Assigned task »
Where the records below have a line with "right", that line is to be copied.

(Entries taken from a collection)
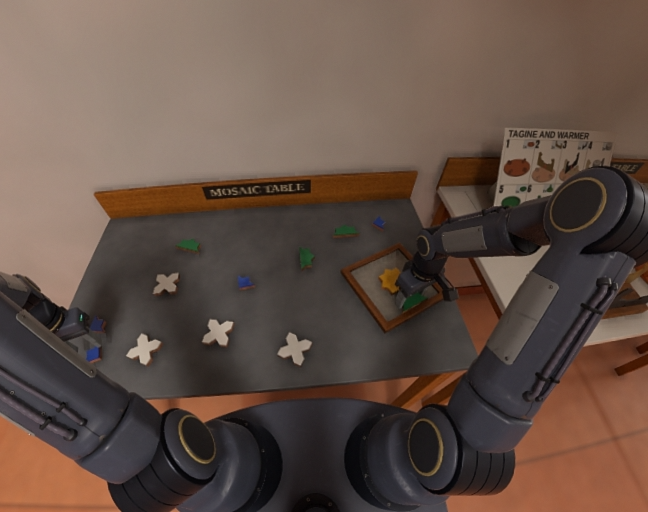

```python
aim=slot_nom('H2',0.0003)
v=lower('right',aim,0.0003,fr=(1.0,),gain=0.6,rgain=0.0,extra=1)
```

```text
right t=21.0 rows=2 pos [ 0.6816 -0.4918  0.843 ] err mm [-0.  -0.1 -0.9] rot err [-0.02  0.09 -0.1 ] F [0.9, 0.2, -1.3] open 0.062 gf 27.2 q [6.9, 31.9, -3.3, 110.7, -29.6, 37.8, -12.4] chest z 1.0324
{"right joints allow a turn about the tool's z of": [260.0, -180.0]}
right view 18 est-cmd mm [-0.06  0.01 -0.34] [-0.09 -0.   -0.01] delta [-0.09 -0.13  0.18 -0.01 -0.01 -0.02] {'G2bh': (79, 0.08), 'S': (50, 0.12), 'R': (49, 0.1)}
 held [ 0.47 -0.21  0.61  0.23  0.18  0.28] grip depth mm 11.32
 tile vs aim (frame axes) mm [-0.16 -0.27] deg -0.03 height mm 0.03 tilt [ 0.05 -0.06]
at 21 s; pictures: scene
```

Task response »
v=lower('right',aim,0.0003,fr=(1.0,),gain=0.6,rgain=0.0,extra=1)
right t=21.0 rows=2 pos [ 0.6816 -0.4918  0.843 ] err mm [-0.  -0.1 -0.9] rot err [-0.02  0.09 -0.1 ] F [0.9, 0.2, -1.3] open 0.062 gf 27.2 q [6.9, 31.9, -3.3, 110.7, -29.6, 37.8, -12.4] chest z 1.0324
{"right joints allow a turn about the tool's z of": [260.0, -180.0]}
right view 18 est-cmd mm [-0.06  0.01 -0.34] [-0.09 -0.   -0.01] delta [-0.09 -0.13  0.18 -0.01 -0.01 -0.02] {'G2bh': (79, 0.08), 'S': (50, 0.12), 'R': (49, 0.1)}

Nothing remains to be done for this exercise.